Demerits of export ban on agricultural commodities:

    • Not fair for the farmers: The farmers seldom get enough price for their toil. Period of high inflation can help farming grow in high inflation years. Putting an export ban would deprive them of the opportunity.
    • Market distortion: Ban on export goes against the free market principle under the international agreements.
    • Independence from Government support: farm revenues declining for a number of crops despite increasing production and market prices falling below the Minimum Support Price (MSP). A high inflation year can make farmers independent from the government.
    • Encourage private investment: Into businesses which agricultural output as raw material.

 

Other solutions that can help in controlling inflation:

    • Releasing buffer stock: India is currently carrying 3.5 times the buffer stock according to the 2015 norms currently.
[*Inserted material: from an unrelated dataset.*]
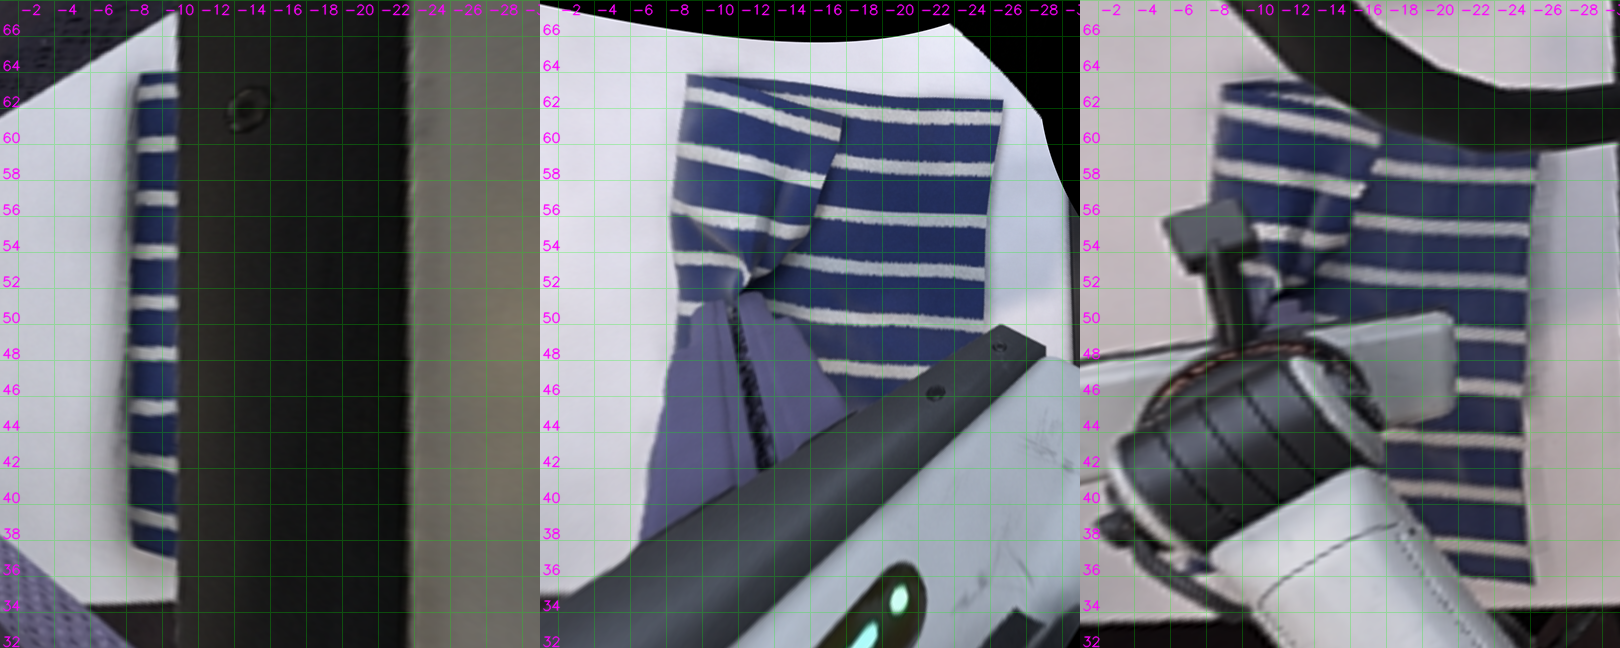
India can release the excess stocks in the market to drop the inflation.
    • Infusing excess rise in the PDS system instead of Wheat: The FCI can allow more supply of rice by supplying it to the Fair price shops(FPS).
    • Increasing MSP on Oil seeds: this would promote the adoption of oilseeds crop which can help in controlling the inflation in oil seeds in the future.
    • Increasing fertilizer subsidies: to improve yield and cope with the inflation.
    • Reducing fuel costs:  Which can again reduce the cost of raw material and help in controlling inflation.

 

Conclusion: The High inflation year is a rare occurrence for the agricultural products where the prices of the crops have remained stagnant for a long time. This gives an opportunity for the Indian farmers to grow and accomplish the vision of doubling farmers income by the end of 2022. Thus, putting export on agricultural exports must be done only in extreme situations.